Members of Caritas and the International Cooperation for Development and Solidarity (CIDSE) alliance are traveling to Rome for next week’s summit. They are calling on world leaders to «harness the potential of small-scale farmers,» a Caritas communiqué reported.

The aid networks are appealing for «urgent action,» as they report that a billion people go to bed hungry every day.

«Currently over 23 million people across East Africa are in need of emergency food aid due to drought and a food price crisis made worse by the global economic recession,» the communiqué noted.

It stated that «since the global food crisis hit in 2007 there is increasing recognition by governments of the need to invest in small-scale agriculture in developing countries to ensure that small producers earn a decent income and enjoy the universal right to food.»
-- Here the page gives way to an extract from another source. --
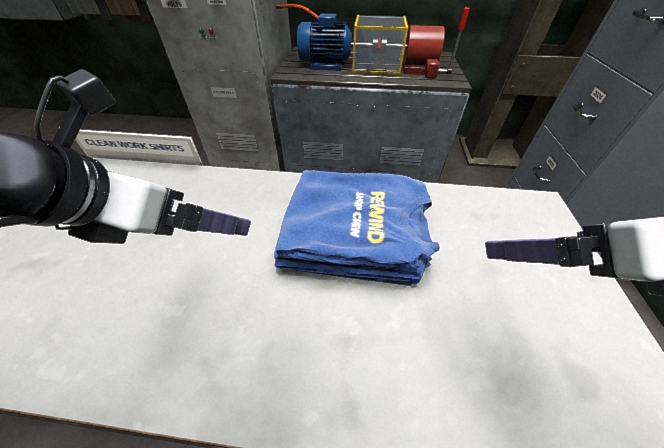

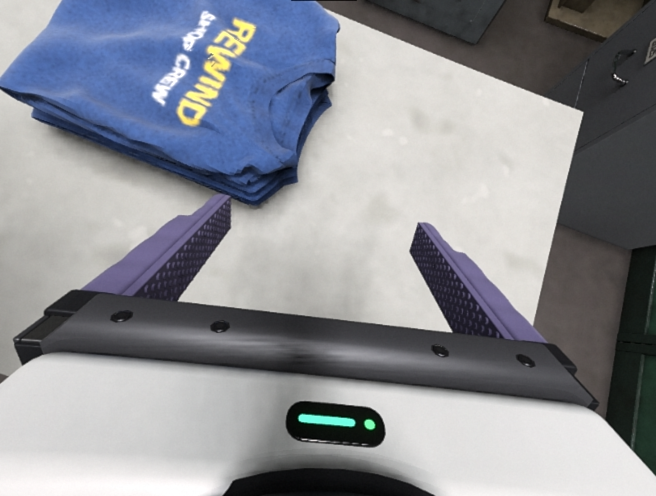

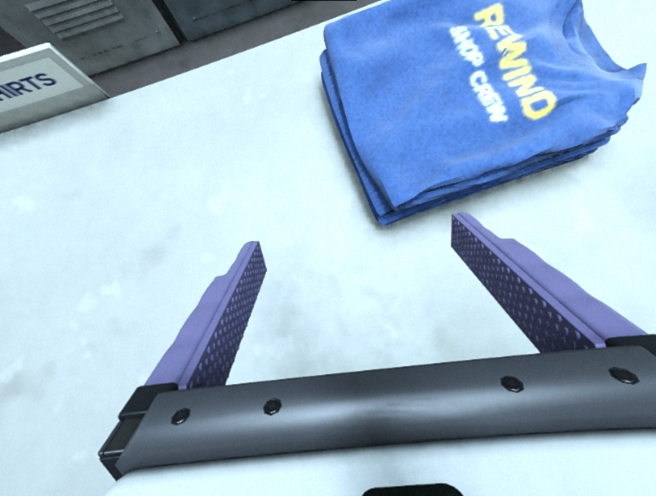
Bob van Dillen, a representative from the Dutch agency Cordaid who will attend the summit on behalf of Caritas and CIDSE, affirmed that this is «a very positive development.»

However, he underlined the need to translate this recognition into «national country policies and donor support strategies that promote small producer organizations and strengthen their ability to improve production, processing and marketing — including their capacity to negotiate with buyers and other market actors.»
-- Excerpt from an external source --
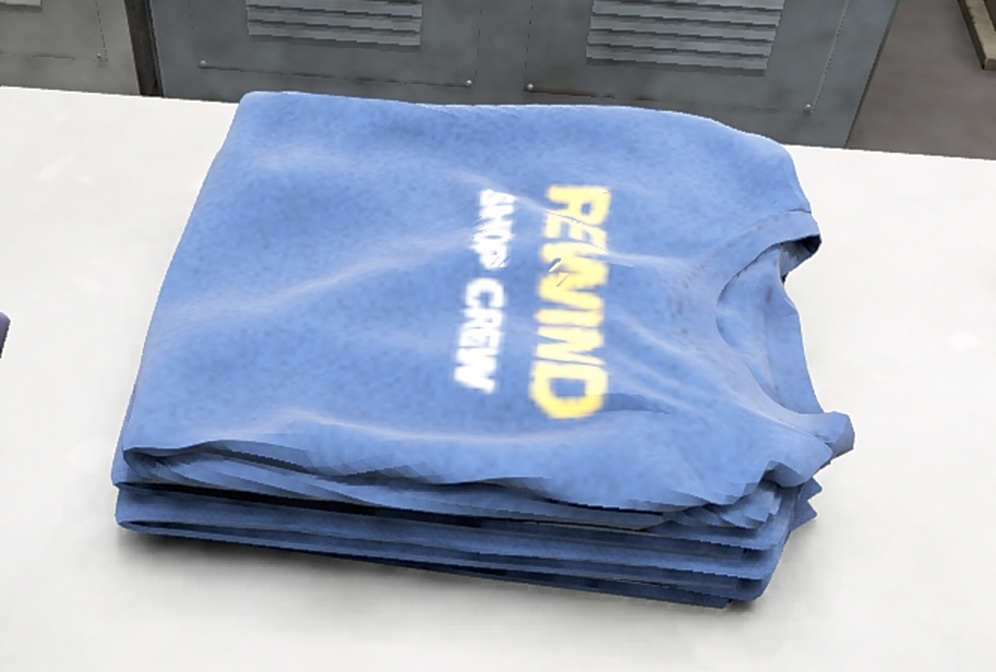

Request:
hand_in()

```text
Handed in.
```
Van Dillen underlined the need for summit leaders to «prioritize farmers’ engagement in policy development, their access to land and water, inputs, credit, insurance, markets, training and extension services.»

Threats

The networks warned against the «significant threat that the international community will promote the use of high-tech agricultural techniques, many of which are socially or environmentally unsustainable.»

These techniques, the communiqué asserted, «create dependence on external inputs, rather than investing in what these farmers really need.»

Caritas and CIDSE also cautioned that the summit’s expected support for «further opening of markets and completion of the Doha Round of trade negotiations» will only «hurt small-scale farmers rather than help them.»

The networks stated that «if the international community is serious about harnessing the potential of small-scale farmers, policies should particularly target women producers, who are the backbone of the rural economy and crucial actors in ensuring household food security.»

They called on «developing country governments to allocate, within five years, a minimum of 10% of their annual budgets to implement these urgent policies.»

The organizations also turned to the international donor community to appeal for «commitment to agriculture and rural development.»

The summit will begin on Monday and will end Wednesday. CIDSE is organizing a workshop on investing in small-scale agriculture during those days.